I quickly switch into the fast descent and I’m up to 5th. I can see Ricky just in front and I use him as a marker to aim for. I’m not sure how much climbing is still left to do. Are we running towards the finish? Do we still have a small lap? Big lap to go? Jeez I hope it’s not another big lap, that climb to the top is seriously long! I shout to Ricky in front ‘How much more climbing is there mate?‘. He shouts something back but I can’t hear what he’s saying. I think he’s probably asking me what I’ve just said. Not really the right time to strike up a conversation so I shut up and let him get on with his race.

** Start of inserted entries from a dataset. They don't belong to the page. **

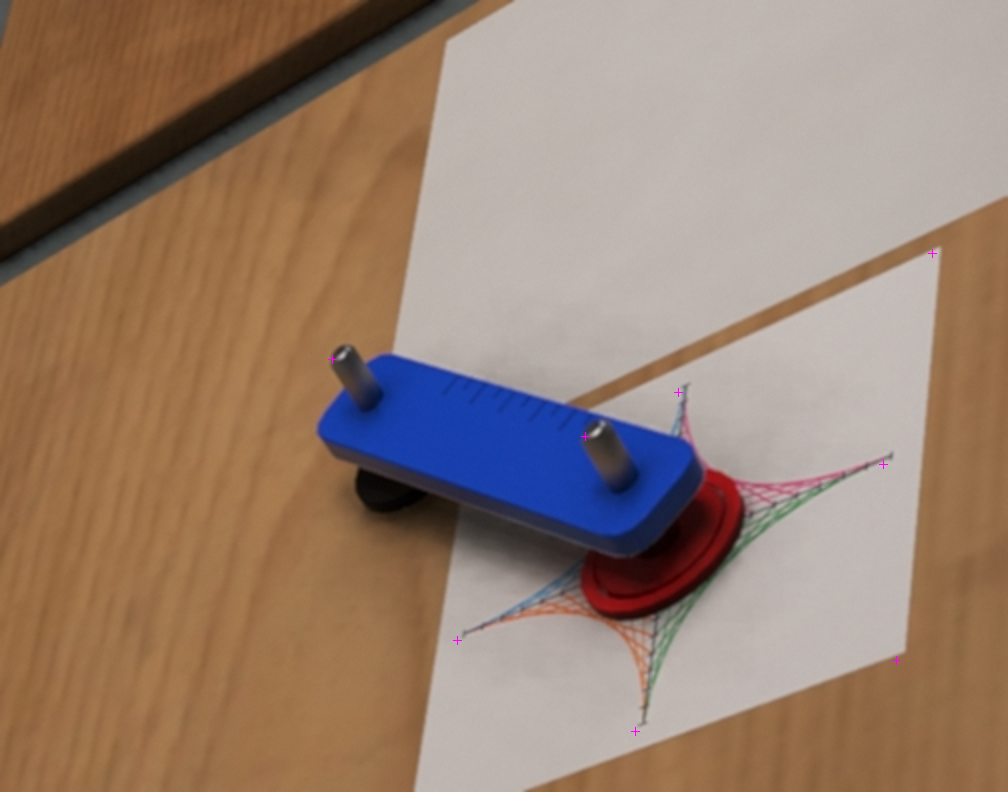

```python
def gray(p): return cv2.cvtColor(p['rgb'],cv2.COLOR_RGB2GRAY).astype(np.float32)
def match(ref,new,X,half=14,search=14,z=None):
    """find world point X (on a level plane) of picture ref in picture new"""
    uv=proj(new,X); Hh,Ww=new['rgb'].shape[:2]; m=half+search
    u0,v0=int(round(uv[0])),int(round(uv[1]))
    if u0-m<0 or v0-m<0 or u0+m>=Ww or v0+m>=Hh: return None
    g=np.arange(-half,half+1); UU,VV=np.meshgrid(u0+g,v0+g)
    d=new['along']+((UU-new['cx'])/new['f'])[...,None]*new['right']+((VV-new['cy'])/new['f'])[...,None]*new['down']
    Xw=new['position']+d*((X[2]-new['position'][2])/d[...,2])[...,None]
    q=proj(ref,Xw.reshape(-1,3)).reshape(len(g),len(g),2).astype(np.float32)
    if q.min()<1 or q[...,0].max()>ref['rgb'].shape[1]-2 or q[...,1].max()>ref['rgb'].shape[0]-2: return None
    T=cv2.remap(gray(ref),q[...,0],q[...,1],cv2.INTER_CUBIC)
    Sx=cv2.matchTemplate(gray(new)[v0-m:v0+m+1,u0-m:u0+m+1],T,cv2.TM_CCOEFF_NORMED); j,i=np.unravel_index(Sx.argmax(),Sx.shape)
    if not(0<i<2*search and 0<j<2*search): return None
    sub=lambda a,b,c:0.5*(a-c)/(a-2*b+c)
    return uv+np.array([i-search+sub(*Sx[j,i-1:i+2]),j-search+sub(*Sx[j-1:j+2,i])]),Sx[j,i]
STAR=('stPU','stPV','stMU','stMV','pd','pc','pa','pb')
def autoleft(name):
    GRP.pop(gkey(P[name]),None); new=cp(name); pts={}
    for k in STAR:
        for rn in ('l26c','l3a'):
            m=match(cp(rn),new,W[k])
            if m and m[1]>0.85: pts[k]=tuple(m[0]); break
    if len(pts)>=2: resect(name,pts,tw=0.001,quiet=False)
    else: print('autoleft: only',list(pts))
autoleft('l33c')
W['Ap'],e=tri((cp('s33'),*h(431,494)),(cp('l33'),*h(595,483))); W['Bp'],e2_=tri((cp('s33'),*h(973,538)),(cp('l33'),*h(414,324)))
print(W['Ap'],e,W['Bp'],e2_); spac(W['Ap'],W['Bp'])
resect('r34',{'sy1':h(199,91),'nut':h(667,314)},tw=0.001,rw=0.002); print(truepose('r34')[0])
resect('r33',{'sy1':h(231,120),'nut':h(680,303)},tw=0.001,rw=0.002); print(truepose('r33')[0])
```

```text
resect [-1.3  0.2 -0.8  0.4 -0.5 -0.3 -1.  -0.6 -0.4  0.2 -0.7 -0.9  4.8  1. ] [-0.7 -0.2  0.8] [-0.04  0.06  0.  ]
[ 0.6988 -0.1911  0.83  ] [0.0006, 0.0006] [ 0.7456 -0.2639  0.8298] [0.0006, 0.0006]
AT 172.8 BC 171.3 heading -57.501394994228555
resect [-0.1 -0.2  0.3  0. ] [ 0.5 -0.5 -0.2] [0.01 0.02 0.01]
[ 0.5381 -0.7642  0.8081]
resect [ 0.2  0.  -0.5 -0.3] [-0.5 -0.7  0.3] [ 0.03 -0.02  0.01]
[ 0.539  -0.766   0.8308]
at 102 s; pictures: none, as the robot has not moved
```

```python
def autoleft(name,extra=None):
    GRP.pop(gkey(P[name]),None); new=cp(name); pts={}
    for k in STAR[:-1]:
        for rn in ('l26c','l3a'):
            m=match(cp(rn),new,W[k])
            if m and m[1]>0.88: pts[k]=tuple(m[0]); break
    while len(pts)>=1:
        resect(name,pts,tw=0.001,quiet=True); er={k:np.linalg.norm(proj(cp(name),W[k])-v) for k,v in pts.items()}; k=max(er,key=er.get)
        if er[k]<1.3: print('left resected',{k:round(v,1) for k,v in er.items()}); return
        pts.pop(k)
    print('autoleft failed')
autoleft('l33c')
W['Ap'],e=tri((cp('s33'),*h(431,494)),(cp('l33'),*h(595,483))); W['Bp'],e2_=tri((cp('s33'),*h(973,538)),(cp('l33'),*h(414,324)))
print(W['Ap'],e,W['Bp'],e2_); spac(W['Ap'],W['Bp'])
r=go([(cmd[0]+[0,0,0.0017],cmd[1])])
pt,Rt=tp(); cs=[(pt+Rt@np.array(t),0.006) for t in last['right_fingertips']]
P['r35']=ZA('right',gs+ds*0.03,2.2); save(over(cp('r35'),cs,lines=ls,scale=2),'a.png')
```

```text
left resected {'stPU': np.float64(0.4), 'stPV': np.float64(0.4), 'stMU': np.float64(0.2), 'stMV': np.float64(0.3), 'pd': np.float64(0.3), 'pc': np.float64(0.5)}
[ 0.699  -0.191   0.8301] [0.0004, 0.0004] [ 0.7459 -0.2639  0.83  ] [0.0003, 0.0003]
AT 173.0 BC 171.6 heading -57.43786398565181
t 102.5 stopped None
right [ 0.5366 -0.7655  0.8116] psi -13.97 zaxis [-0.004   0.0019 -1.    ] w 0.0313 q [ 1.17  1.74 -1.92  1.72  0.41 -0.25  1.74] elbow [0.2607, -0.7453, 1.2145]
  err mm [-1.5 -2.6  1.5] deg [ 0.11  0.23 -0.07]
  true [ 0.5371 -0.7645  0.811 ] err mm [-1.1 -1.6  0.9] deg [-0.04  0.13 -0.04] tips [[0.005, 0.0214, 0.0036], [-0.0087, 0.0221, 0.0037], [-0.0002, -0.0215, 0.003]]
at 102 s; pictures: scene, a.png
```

As we reach the end of the descent we swing straight back into the climb. It’s the last lap and I quickly realise it’s a long lap. Oh crap! I’m knackered! I think I might have gone too early…I hope I’ve not gone too early! I dig in and just think of what’s at stake. Alex Pilcher comes past me and he’s climbing really well. I can’t let anyone else past. In fact, what am I talking about? I need to start passing people myself! I’m currently sat in 6th and it won’t be enough.

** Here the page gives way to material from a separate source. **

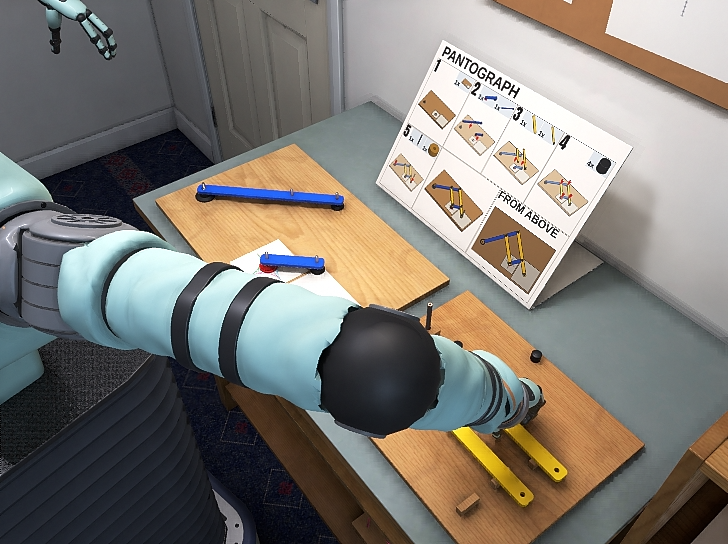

Pictured above: Climbing hard on the last lap (courtesy of Debbie Martin Consani)
I try not to think about how much climbing is left. Instead I break each section into manageable chunks and try to keep a steady rhythm and pace. I can see Max Nicholls in front and I’m closing in fast. I can see that he’s suffering and it gives me the motivation I need to keep working hard. Just one more climb to go. I pass Max and try to distance myself from him as quickly as possible. I’m not catching Alex in front but I need to at least try. God this hurts so much. Every single part of my body is screaming for me to stop and I’m breathing so hard that my infamous wheeze has kicked in. I’m working at my absolute limit. I just need to hang on until I reach the summit. I know once I hit the descent I won’t be caught but every second counts on this climb.

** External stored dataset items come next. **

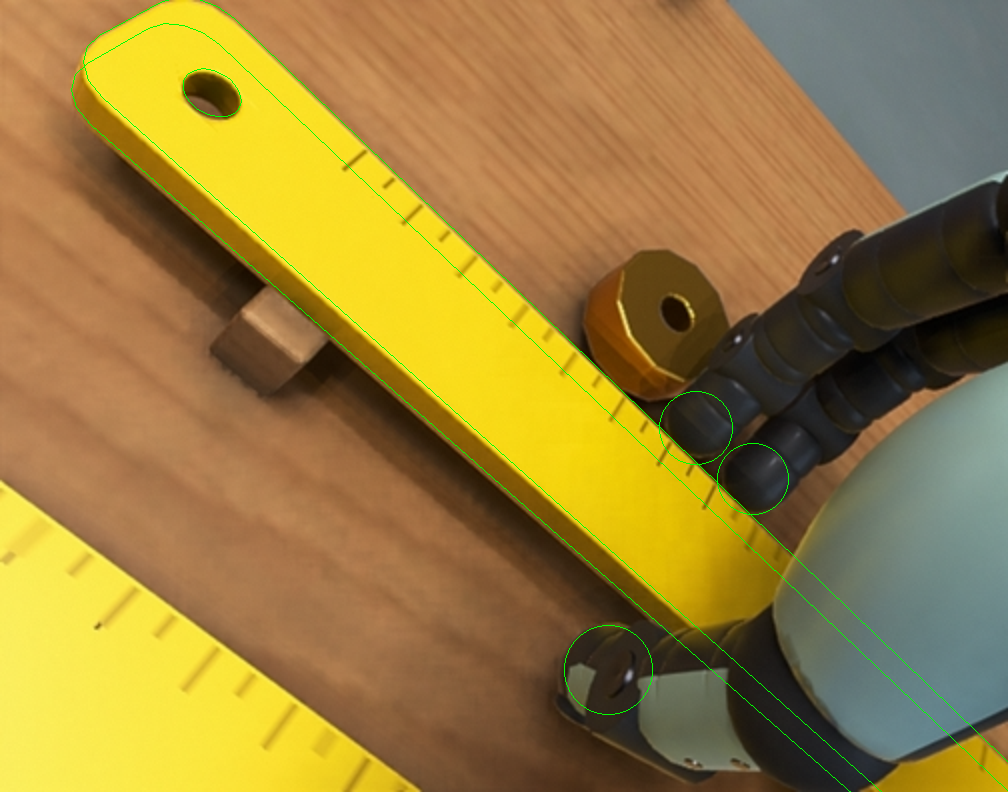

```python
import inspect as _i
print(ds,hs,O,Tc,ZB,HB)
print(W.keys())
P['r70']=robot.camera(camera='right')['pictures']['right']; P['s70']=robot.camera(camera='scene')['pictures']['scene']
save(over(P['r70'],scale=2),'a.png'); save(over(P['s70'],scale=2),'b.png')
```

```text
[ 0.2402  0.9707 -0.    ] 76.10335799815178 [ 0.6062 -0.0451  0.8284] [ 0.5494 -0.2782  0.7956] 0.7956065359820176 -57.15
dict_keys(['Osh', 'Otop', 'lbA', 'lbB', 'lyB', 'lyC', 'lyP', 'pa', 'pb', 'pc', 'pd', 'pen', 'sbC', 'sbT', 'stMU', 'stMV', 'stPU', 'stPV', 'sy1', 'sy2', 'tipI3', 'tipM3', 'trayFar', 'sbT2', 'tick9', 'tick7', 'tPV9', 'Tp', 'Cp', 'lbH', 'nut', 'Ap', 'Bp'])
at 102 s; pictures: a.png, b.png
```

I’m so relieved when I reach the top. It takes a huge effort to switch straight into the descent but I know I have to chase hard and I also know I’m gonna be chased hard. I throw myself down the steepest section and take every corner at full pace. I’m taking risks but I have to. One mistake now and the dream of another GB call up is over. I’m praying for the finish but there’s still a long way to go.
Pictured above: Squeezing every last ounce of effort out of my body on the final descent (courtesy of Getty images)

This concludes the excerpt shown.